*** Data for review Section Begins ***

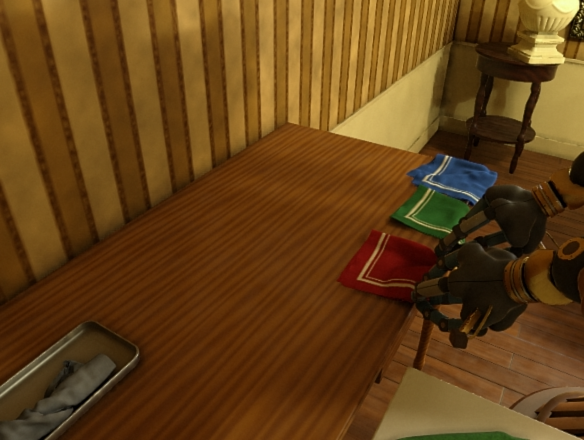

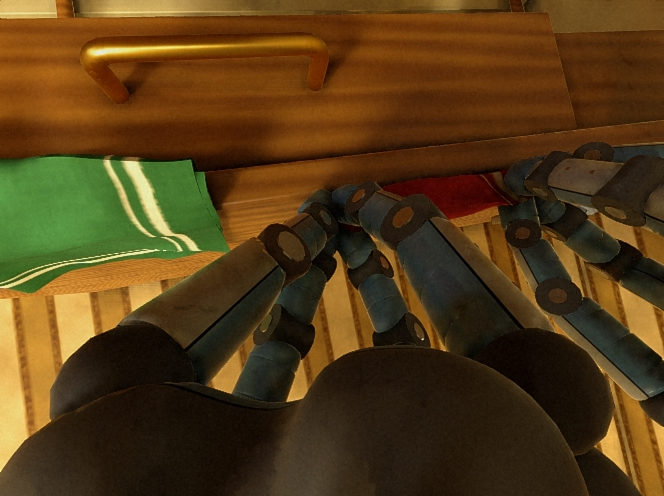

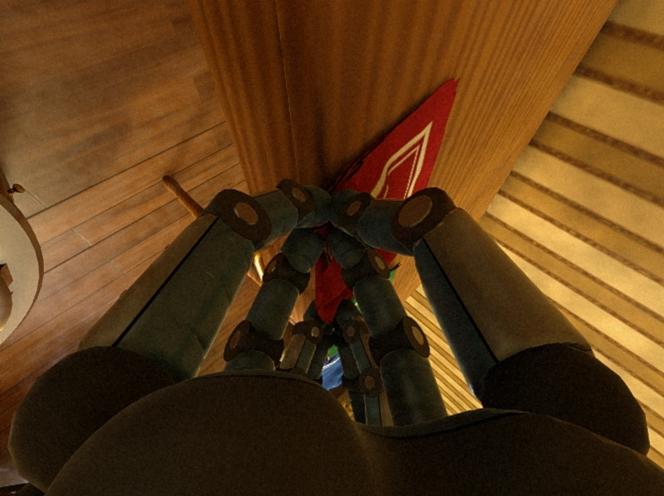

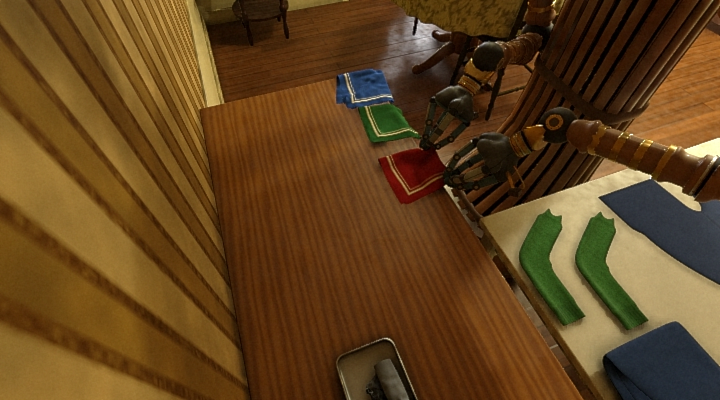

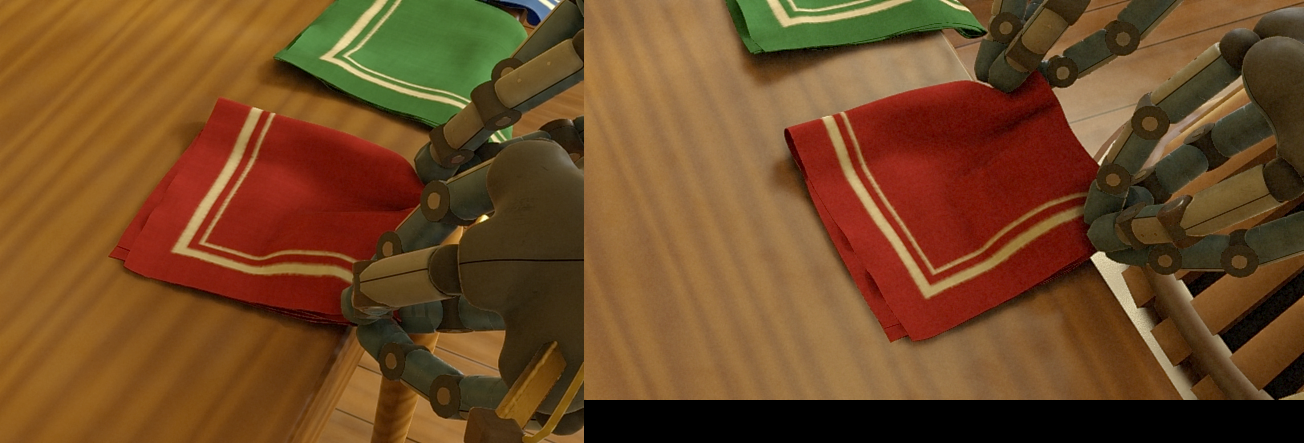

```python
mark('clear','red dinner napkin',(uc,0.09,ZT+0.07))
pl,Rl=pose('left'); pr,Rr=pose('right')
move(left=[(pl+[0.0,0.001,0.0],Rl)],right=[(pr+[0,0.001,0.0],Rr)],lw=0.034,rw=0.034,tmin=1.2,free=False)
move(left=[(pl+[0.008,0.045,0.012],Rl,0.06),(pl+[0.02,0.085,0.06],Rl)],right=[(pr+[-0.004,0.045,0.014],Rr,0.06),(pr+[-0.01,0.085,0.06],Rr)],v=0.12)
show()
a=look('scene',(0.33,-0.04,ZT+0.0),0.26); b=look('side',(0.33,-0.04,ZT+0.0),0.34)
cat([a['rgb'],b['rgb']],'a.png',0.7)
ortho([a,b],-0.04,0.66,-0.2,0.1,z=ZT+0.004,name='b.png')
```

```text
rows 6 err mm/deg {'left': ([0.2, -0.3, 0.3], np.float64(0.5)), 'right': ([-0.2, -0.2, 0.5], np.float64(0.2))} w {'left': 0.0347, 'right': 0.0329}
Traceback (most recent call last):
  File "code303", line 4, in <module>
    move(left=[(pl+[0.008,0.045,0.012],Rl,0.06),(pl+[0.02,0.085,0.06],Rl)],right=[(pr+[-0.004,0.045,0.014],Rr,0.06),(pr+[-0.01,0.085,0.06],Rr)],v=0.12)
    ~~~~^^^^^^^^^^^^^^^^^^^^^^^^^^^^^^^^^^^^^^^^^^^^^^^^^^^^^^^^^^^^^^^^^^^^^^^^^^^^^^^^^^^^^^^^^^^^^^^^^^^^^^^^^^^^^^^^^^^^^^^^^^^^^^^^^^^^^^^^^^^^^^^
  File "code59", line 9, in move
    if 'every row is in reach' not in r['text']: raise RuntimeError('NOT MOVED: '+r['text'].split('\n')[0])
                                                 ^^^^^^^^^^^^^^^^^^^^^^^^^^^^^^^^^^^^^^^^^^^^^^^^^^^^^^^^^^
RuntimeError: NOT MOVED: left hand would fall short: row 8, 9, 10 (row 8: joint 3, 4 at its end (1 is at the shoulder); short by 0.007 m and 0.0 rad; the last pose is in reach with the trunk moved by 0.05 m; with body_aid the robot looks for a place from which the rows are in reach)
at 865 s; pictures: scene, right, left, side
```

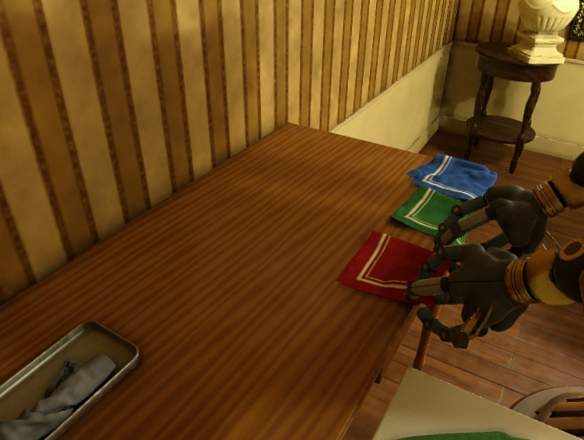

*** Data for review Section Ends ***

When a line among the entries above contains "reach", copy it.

    if 'every row is in reach' not in r['text']: raise RuntimeError('NOT MOVED: '+r['text'].split('\n')[0])
RuntimeError: NOT MOVED: left hand would fall short: row 8, 9, 10 (row 8: joint 3, 4 at its end (1 is at the shoulder); short by 0.007 m and 0.0 rad; the last pose is in reach with the trunk moved by 0.05 m; with body_aid the robot looks for a place from which the rows are in reach)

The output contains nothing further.